In a dramatic turn of events that highlights the increasingly interconnected nature of technology and cryptocurrency markets, Bitcoin experienced its steepest single-day decline since December as concerns over Chinese artificial intelligence developments sparked a broader selloff in tech stocks and digital assets.
The world’s leading cryptocurrency plummeted as much as 6.5% on Monday, briefly falling below the psychological $100,000 threshold before partially recovering to trade at approximately $101,500 by late morning in New York. The sharp decline, which caught many investors off guard, marks the largest intraday drop since December 6 and underscores the volatile nature of cryptocurrency markets even amid increasing institutional adoption.

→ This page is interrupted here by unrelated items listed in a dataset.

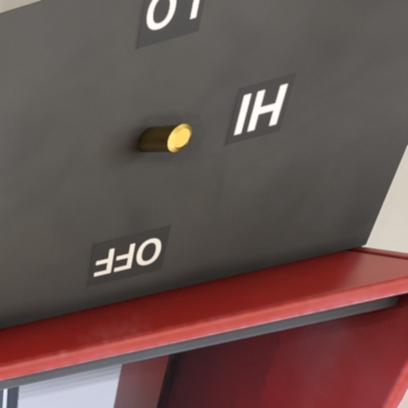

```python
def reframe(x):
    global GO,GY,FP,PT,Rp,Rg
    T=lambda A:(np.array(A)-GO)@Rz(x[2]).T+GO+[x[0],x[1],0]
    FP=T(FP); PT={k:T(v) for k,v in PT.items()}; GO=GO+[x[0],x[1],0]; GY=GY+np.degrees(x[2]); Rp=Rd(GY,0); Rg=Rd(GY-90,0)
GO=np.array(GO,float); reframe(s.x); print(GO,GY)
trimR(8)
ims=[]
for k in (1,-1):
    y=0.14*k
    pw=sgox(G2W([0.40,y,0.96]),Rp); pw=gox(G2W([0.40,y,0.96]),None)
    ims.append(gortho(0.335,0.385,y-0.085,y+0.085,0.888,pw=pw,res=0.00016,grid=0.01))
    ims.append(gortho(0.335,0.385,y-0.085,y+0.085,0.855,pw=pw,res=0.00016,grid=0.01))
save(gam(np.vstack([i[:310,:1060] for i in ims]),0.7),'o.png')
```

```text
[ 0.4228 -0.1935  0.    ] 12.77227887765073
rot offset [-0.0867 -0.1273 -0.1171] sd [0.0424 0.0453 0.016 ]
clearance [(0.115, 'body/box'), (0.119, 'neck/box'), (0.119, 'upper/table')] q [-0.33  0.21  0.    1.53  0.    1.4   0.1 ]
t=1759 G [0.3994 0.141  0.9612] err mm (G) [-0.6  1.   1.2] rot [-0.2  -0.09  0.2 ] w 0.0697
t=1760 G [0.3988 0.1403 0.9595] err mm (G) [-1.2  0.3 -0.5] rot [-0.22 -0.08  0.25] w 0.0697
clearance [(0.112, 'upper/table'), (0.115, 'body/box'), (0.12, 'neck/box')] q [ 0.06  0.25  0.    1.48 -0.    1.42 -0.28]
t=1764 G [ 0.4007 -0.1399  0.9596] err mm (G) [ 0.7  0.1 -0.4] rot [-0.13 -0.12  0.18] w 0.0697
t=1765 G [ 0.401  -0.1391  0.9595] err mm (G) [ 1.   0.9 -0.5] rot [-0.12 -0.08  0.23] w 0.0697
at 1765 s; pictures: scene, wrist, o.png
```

The catalyst for this market turbulence appears to be the emergence of DeepSeek, a Chinese startup whose new artificial intelligence model has raised concerns about U.S. technological dominance in the AI sector. The announcement sent shockwaves through global markets, with technology stocks leading the decline and cryptocurrencies following suit in a pattern that demonstrates the strengthening correlation between these asset classes.
“The Chinese LLM poses a potential threat to U.S. equity markets by disrupting U.S. AI dominance with their cost efficiency and groundbreaking open-source technology,” noted QCP Asia in a Monday report, referring to large language models. The firm raised pointed questions about potential retaliatory measures from the Trump administration, adding another layer of uncertainty to already nervous markets.
The market downturn has been particularly severe for smaller cryptocurrencies, with XRP and Solana experiencing even steeper declines than Bitcoin. XRP saw its value plunge by as much as 14%, while Solana dropped 11% before both digital assets managed to recoup some of their losses. This pattern of smaller cryptocurrencies experiencing more pronounced volatility during market stress periods is consistent with historical trends and reflects their relatively lower market liquidity.
The timing of this market correction is particularly noteworthy as it comes in the wake of President Donald Trump’s recent executive order on cryptocurrency policy, issued shortly after his return to the White House. The order, which established a working group to advise on crypto policy and called for the development of a regulatory framework within six months, had been anticipated as a potential catalyst for further market gains. However, traders appear to have largely priced in these developments, with some market participants expressing disappointment that the order stopped short of immediately establishing a U.S. Bitcoin stockpile—a campaign promise that had generated significant excitement within the crypto community.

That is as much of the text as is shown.